Spice stores carry silicon dioxide powder sometimes (It’s in alot of processed foods, gah!), but nothing nearby. Glass wool? Not bad, but it’s likely soda lime glass which has other ingredients other than SiO2. What about dessicant packs? 100% SiO2 baby, yeah! FYI though, you can’t use dessicant packs with color indicator…it can be cobalt giving it color, yikes.

So, cut open the 5 gram dessicant pack, grind it up in a mortar and proceed as in the protocol. Couple of gotchas though. You will likely be unable to grind the SiO2 as fine as you can get it from Sigma, so after re-suspending your ground SiO2, discard the PELLET after 30 minutes, this is all large SiO2 particles and are no good for the experiment. Then proceed as normal, let settle for two hours, discard SN, etc.

Turns out, it worked! When compared against SiO2 ordered from Sigma, dessicant pack SiO2 works just as well. However, as much fun as McGyvering SiO2 from dessicant is, you should probably just be patient and get it cheaply from Sigma. Let me tell you, hitting little glass pebbles with a pestle can scatter them far and wide, and your supervisor may not appreciate having a bit of a crunch underfoot.

8 thoughts on “DIY Silicon dioxide DNA extraction matrix…from shoe desiccant?”

    1. If you have a coffee grinder you’re willing to sacrifice for the cause, I think it would work, go ham!

      Although getting your silicon dioxide from desiccant packets is probably best reserved for desperate moments, maybe in the event of a nuclear war and you still have to extract plasmid DNA.
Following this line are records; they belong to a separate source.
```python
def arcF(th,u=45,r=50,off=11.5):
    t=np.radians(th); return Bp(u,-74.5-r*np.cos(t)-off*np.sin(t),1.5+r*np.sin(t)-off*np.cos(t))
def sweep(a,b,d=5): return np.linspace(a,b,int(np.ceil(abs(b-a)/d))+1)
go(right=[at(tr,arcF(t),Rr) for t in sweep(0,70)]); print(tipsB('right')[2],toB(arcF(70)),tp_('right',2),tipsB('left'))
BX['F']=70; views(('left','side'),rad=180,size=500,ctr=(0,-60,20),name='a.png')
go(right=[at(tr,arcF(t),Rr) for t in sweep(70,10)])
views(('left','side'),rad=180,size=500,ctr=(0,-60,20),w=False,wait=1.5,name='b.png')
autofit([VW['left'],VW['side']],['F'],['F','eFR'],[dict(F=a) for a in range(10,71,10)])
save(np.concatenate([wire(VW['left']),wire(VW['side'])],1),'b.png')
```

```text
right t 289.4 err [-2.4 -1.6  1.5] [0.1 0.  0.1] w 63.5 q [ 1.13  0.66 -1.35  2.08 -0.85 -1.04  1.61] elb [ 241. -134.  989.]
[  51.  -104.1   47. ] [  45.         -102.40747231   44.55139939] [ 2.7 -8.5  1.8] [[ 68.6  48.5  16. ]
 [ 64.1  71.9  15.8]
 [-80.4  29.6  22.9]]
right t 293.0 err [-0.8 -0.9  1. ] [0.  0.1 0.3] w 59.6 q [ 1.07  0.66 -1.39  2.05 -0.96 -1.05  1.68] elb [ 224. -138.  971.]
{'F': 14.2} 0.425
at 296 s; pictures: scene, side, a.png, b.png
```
      In basically every other scenario you’re better off getting a small bottle from Sigma 🙂

  1. Wanted to add the comment that Silica columns are also reusable (30+ times) by washing with ~0.1M HCl for 48 hours (or 1M HCl for 4 hours) & letting leftover plasmids from previous runs get hydrolyzed. This paper has all the details (Siddappa, N., Avinash, A., Venkatramanan, M., and Ranga, U. (2007). Regeneration of commercial nucleic acid extraction columns without the risk of carryover contamination. BioTechniques 42, 186–192.) That being said, I’ve found that guanidinium salts for recreating your standard “German” miniprep buffers (http://www.openwetware.org/wiki/Qiagen_Buffers) aren’t so cheap! This is a cheaper alternative (https://bostonbioproducts.com/products/plasmid-isolation-buffers), but still looking for the lowest possible 🙂 P.S. First time blog reader, love the content, keep up the good work!

    1. Haven’t tried regenerating the mini silica columns myself but I’ve had great success with regenerating Qaigen anion exchange columns with HCl.

      I took a look at the site you mentioned, it doesn’t look like they sell any guanidine based buffers for plasmid prep so I can’t really judge whether they are cheaper, although you are right in saying guanidine-HCl/thiocyanate are the most costly reagent for silica kits. The only plasmid isolation buffers I see on there are for the Qaigen anion columns, which use very cheap components like Tris, NaCl, isopropanol.

  2. I believe I once saw a Cat Litter Spin Column tutorial on your site. It used the P1, P2, N3, PE system with crushed cat litter, compared to crushed glass bottles and other things. I cannot seem to locate it now? Did you take it down?

    1. Hey! I didn’t write the article you mentioned. Kitty litter is mostly diatomaceous earth, so perhaps use that as the keyword for your search, good luck!

      With that said I’d recommend sticking with pure silica dilxide purchased from Sigma, it’s somewhere between 50-80$ for an enormous supply. You can theoretically make DNA purification media out of anything that contains silica, but you’re going to have variable results…not to mention that making the media will be messy, crushing glass in a mortar isn’t fun.